Per qualcuno un esempio di scarsa capacita’giornalistica.
Per altri un servizio da tv pubblica francamente condannabile.
Mike Tyson, ex- pluricampione dei pesi massimi, è
stato il personaggio fiore all’occhiello del Festival
sanremese. Un passato da indistruttibile del ring, un trapassato
(gli si augura) con condanne per violenze sessuali e aggressioni
e un presente sempre piu’ incerto. Insomma un esempio
di come complicarsi la vita dopo essersi affrancato grazie
alla “nobile arte” dal ghetto newyorkese. L’averlo
invitato per un’intervista esclusiva sul palco dell’Ariston
dietro un compenso che si aggirava sui 150milioni di vecchie
lire ha pero’ suscitato inevitabili polemiche. Tra
chi ne sosteneva francamente l’evitabilità,
visto gli scarsi valori morali dell’uomo Tyson, e
chi invece lo avrebbe voluto piu’ in difficoltà
sotto le domande un po troppo concilianti del presentatore
Bonolis. Quello che pero’ a mio avviso emerge dal
vis a vis teletrasmesso dalla riviera dei fiori è
la visione di un atleta che voleva strenuamente riabilitare
l’immagine di se stesso. Facendolo pero’ con
parole un po’ troppo elaborate e con concetti filosofici
francamente eccessivi per un ex- ragazzino sfuggito alla
morsa della delinquenza. Tyson ha duettato con il nostro
attuale numero uno del tubo catodico quanto a entertainment,
mostrando anche e soprattutto il lato debole del suo personaggio.

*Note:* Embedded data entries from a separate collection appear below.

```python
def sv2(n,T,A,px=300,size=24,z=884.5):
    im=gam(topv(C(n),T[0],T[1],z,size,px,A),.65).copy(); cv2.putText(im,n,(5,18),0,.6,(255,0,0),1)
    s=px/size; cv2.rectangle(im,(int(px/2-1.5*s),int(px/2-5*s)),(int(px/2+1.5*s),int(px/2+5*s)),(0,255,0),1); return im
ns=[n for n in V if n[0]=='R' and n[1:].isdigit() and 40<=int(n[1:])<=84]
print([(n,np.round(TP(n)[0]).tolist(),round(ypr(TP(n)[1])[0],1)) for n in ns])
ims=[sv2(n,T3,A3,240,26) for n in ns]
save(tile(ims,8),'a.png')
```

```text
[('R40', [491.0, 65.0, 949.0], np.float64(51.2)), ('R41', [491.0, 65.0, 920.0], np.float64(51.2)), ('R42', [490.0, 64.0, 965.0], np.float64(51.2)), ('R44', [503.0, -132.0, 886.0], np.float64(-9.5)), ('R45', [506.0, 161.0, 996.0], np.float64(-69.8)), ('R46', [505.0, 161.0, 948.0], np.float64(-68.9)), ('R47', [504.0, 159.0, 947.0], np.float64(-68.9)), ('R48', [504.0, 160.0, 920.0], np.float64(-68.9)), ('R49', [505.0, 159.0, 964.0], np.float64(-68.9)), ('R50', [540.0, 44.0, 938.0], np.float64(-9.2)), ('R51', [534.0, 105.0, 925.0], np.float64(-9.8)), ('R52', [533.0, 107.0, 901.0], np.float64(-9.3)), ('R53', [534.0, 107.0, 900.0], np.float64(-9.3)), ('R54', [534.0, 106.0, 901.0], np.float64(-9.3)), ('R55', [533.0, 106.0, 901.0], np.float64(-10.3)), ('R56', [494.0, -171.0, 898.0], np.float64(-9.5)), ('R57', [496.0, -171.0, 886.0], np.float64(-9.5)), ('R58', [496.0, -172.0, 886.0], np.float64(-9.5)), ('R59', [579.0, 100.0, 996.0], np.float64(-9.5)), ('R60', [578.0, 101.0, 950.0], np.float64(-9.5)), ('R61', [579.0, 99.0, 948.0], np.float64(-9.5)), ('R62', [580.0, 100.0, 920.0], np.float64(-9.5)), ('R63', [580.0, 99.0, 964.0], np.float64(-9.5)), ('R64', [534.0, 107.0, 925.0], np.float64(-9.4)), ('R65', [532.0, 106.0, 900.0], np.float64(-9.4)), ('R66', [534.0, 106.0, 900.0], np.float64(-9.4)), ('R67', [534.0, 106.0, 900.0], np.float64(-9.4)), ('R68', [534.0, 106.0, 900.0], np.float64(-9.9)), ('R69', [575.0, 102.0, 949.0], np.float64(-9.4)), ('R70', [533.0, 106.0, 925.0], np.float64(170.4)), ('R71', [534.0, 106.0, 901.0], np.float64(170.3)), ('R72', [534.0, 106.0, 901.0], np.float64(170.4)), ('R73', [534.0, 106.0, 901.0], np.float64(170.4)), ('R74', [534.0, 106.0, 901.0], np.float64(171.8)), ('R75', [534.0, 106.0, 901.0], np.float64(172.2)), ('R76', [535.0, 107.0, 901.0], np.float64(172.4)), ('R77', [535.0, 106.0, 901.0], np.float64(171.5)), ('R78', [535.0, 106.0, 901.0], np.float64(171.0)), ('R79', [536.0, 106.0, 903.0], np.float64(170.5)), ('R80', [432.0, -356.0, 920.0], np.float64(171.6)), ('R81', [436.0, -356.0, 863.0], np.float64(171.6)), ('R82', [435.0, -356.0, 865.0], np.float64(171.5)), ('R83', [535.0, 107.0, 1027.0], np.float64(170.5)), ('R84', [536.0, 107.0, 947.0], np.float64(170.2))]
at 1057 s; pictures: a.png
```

Ovvero il disagio per le luci dei riflettori che non fossero
quelle del ring. Sudava copiosamente e al tempo stesso snocciolava
frasi di senso incompiuto rispetto al disagio che si percepiva.
Senza tra l’altro che le domande di Bonolis toccassero
direttamente le accuse di stupro. E’ li’ che
l’animo puritano di piu’ di un italiano si è
ribellato. “Ma come, lo invitate strapagandolo, lo
presentate come una star e manco ci provate a fargli espiare
pubblicamente i propri presunti peccati?” Come se
non bastasse Mike si è anche scagliato contro il
sistema giudiziario americano, etichettandolo come una macchina
che deve funzionare per forza e per questo emettere condanne
anche senza senso. Un
diritto di replica insomma che per piu’ di uno spettatore
(ma soprattutto critico televisivo) ha rappresentato piu’
un disservizio pubblico piu’ che uno scoop giornalistico,
vista la scarsa moralità del messaggio trasmesso.
Sarà anche così. Ma volendo leggere anche
la situazione minimanente dal lato opposto, forse tutte
quei commenti di condanna Tyson non li meritava. Perché
in fin della fiera Mike fa parte di quella schiera di fenomeni
dello sport (Maradona capofila) trasformati in macchinette
per far soldi e poi scaricate quando la fortuna ti gira
le spalle. Mi ricorda personalmente il velocista ben Johnson
e la sua parabola dopo l’accusa di doping. Fino ad
allora giudicato un mito, dopo Seul infangato e distrutto
come persona piu’ che come atleta. Al di la di evidenti
responsabilità personali, comunque piu’ sfruttato
che consigliato, troppo assecondato che educato. Di lui
ho un ricordo personale indelebile che lo marchia a fuoco.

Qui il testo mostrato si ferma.